In late January 2005, the Company refocused its efforts to skin care formulations and sales. On July 1, 2005, the Company purchased CRI, Inc. and BRI, Inc., related companies providing both skin care formulation consulting and a newly started contract manufacturing business. The Company believed that the vertical capabilities added by this acquisition would be beneficial to the Company as it expands beyond its historical base.

In January 2006, the Company was granted U.S. Patent Number 6,984,391 for its Compositions and Method for Delivery of Skin Cosmeceuticals, which also applies to a new acne treatment system. The Company believes that this unique emulsion system has significant advantages over the widely used surfactant emulsions employed by most skin care formulators and manufacturers, and will seek licensing opportunities whenever possible.

16


On November 11, 2008, the Company entered into certain agreements with Brand Builders International, LLC, a Delaware limited liability company (“Harezi”) effective October 1, 2008, relating to a joint venture between the Company and Harezi to be formed as Brand Builders Rx, LLC, a Delaware limited liability company (the “Joint Venture”). The Joint Venture was formed for the purpose of designing, marketing, selling, and managing certain technologies and products including, but not limited to, those contributed by the Company.

Liquidity

As a consequence of its participation in the Joint Venture, the Company’s need for cash is no longer tied to funding the working capital and other capital requirement of an operating business. Other than the obligation to pay dividends on the Series A Preferred Shares to the extent of distributions received from the Partnership from funds legally available, the Company will only have certain administrative costs, including legal and accounting costs relating to the preparation and filing of periodic reports with the Securities and Exchange Commission. As a result, the Company believes that its current capital balances will be sufficient to meet its working capital needs for at least the next two years. Additionally, while the Company has retained certain liabilities, it has retained sufficient cash to meet them should they become payable and due.

The Company’s working capital was approximately ($183,000) at December 31, 2009, including cash and cash equivalents of approximately $119,000. Cash used by continuing operating activities was $1,200 during the period ended December 31, 2009.

Hydron Continuing Operations

The Company’s continuing operations include:

 

 

1.

Its 50% investment in the Joint Venture

 

 

2.

Its ownership and licensing of its patented intellectual property

Investment in Brand Builders Rx, LLC, a Delaware limited liability company (the “Joint Venture”)

The Company owns a 50% interest in the Joint Venture and under the terms of the Joint Venture Agreement, will share in 50% of the Joint Venture net profits if earned. The Company’s risk is limited to its original investment.

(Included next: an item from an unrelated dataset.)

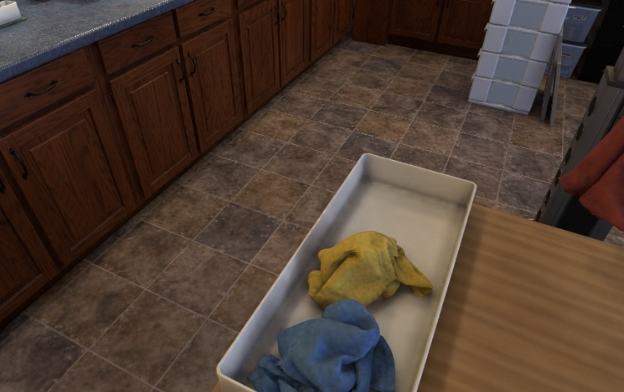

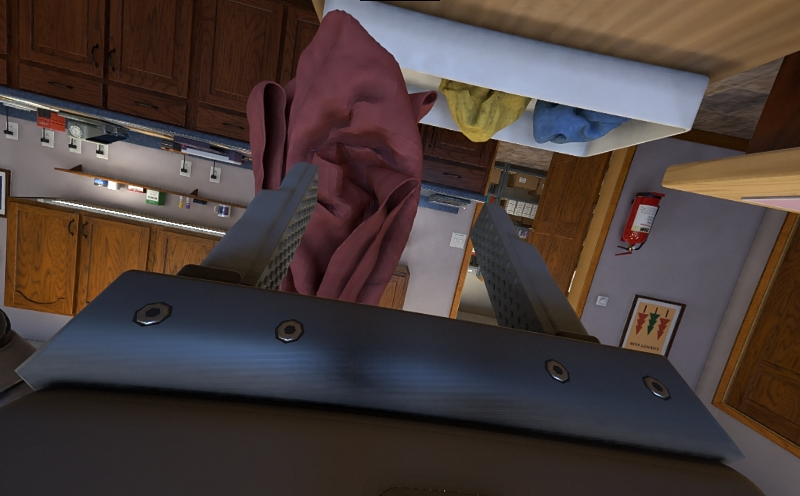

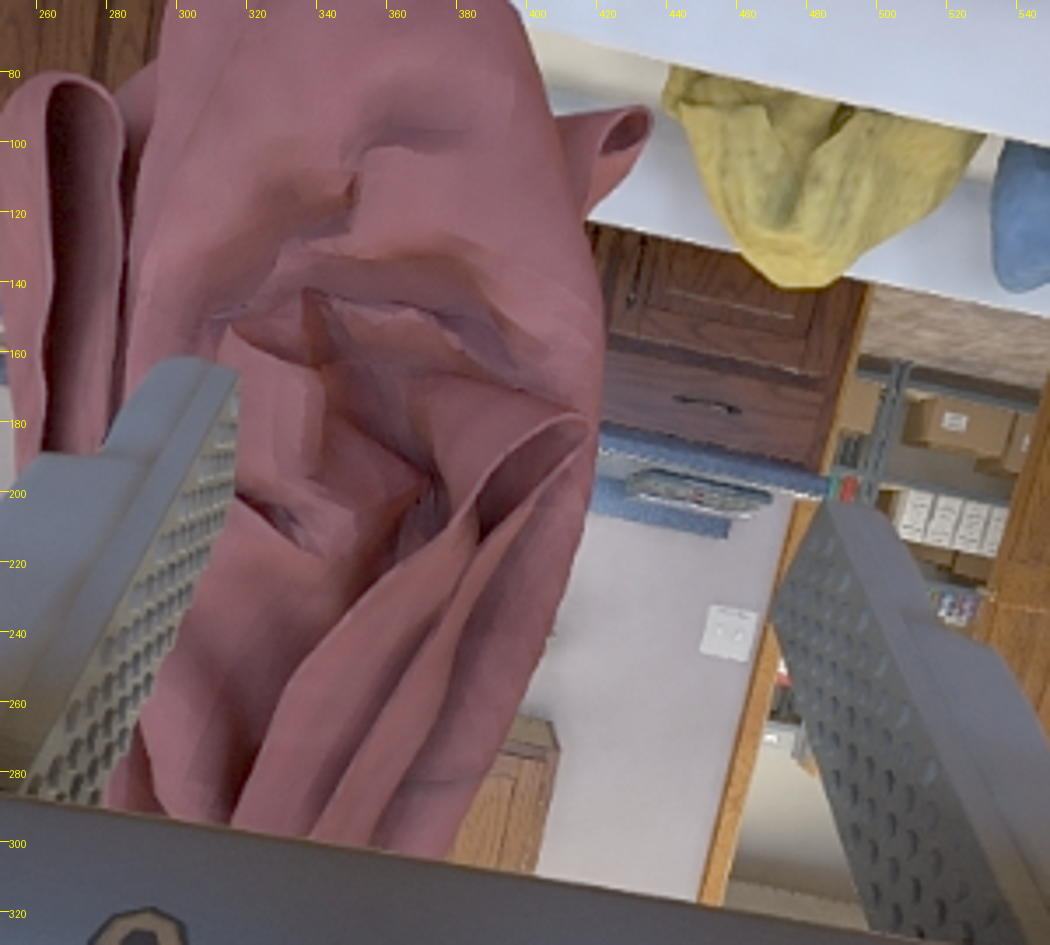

Licensing of the Company’s Patented Intellectual Property

The Company continues to own its patented intellectual property (“IP”) but has licensed its use according to the terms agreed to in the Joint Venture Agreement. With the exception of the super-oxygenation technology the licensing is royalty free to the Joint Venture. The Joint Venture is however responsible to the Company for any royalties required to be paid by Hydron under the Hydron Agreement.

Majority ownership of Hydron Royalty Partners Ltd., LLLP (the “Partnership”)

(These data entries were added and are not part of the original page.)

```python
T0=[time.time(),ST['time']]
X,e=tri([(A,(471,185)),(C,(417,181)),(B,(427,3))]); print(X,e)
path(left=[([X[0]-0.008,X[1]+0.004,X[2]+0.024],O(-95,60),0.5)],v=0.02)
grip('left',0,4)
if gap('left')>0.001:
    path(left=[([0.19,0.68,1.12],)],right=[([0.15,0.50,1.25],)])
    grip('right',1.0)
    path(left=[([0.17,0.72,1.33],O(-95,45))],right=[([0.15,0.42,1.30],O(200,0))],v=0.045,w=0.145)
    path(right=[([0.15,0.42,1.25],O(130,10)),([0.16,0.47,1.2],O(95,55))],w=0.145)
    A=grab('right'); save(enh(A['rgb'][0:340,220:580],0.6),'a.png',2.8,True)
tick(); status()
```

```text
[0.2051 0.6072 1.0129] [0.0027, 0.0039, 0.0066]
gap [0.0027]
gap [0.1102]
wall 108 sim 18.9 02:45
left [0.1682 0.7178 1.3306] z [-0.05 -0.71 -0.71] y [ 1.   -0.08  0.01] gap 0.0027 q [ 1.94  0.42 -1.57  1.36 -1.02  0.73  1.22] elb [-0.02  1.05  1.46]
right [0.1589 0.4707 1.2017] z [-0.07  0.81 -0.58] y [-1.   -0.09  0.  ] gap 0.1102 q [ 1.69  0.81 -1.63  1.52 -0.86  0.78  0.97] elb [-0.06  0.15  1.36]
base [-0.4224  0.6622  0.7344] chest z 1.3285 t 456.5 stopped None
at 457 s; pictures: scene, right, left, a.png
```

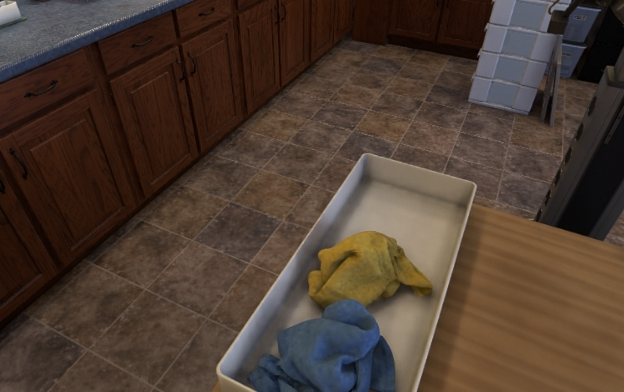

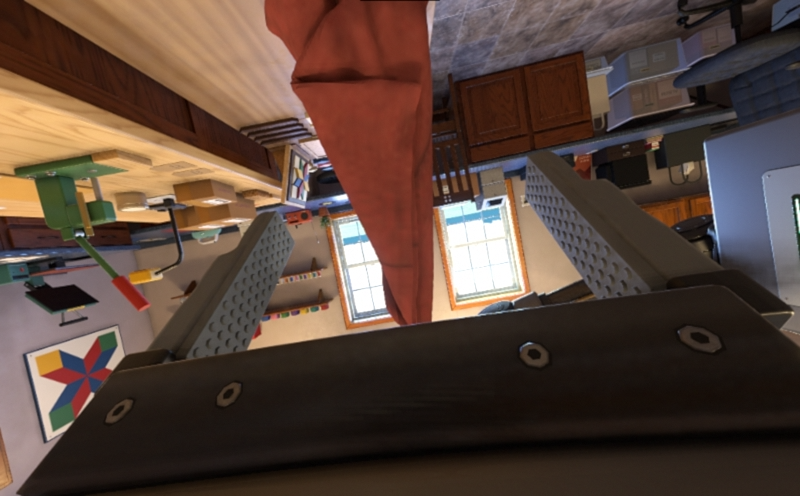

The Company will continue to serve as General Partner and own the majority ownership percentage of the Partnership.

Results of Operations

Results of Operations - 2009 versus 2008

Royalty expenses for the three months ended December 31, 2009 were $0 representing a decrease of $5,590 or 100% from royalty expense of $5,590 for the three months ended December 31, 2008. The decrease is due to The Company being reimbursed from Brand Builders Rx in the amount of $3,964 for the royalty expenses in the three months ended December 2009. An aggregate of $4,629 was accrued and unpaid as of December 31, 2009. This amount is adequate to cover any royalties that are payable through December 2009.

17


Selling, general and administrative (“SG&A”) expenses for the three months ended December 31, 2009 were $19,180 representing a decrease of $9,837 or 34% from SG&A expenses of $29,017 for the three months ended December 31, 2008. The decrease is due primarily to decreased professional fees due to the joint venture in 2008.

Amortization expense was $2,937 for the three months ended December 31, 2009, a decrease of $1,222 or 29% from $4,159 for the three months ended December 31, 2008.

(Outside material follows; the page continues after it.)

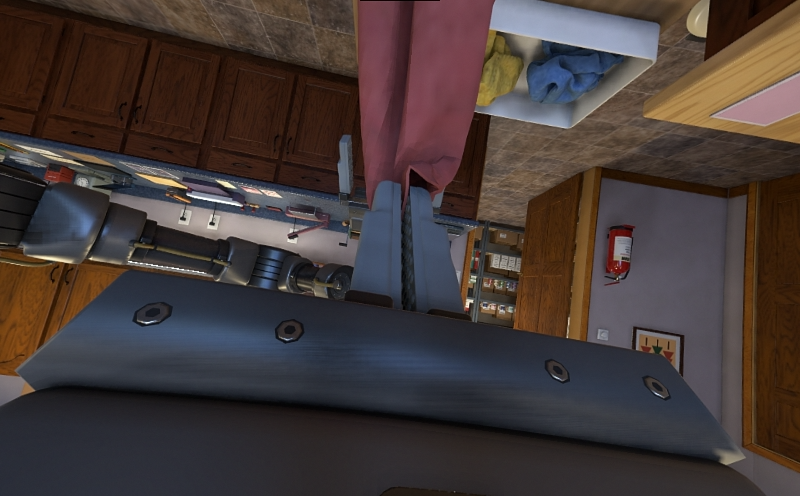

Net interest income was $106 for the three months ended December 31, 2009 a decrease of $539 or 84% compared to net interest income of $645 for the three months ended December 31, 2008.

Gain (Loss) from interest in joint venture for the three months ended December 31, 2009 was $21,333 compared to ($52,537) the three months ended December 31, 2008. This interest is created from a 50% interest in Brand Builders Rx, LLC, increase is due to better operating results in Brand Builders Rx, LLC.

The Company had a net loss from continuing operations of $678 for the three months ended December 31, 2009, representing a decrease of $89,980 or 99% from the net loss of $90,658 for the three months ended December 31, 2008, primarily as a result of the factors discussed above.

The Company had a net loss from discontinuing operations of $0 for the three months ended December 31, 2009, representing a decrease of $51,632 or 100% compared to $51,632 for the three months ended December 31, 2008. This decrease was due to the Company discontinuing operations due to the formation of the joint venture.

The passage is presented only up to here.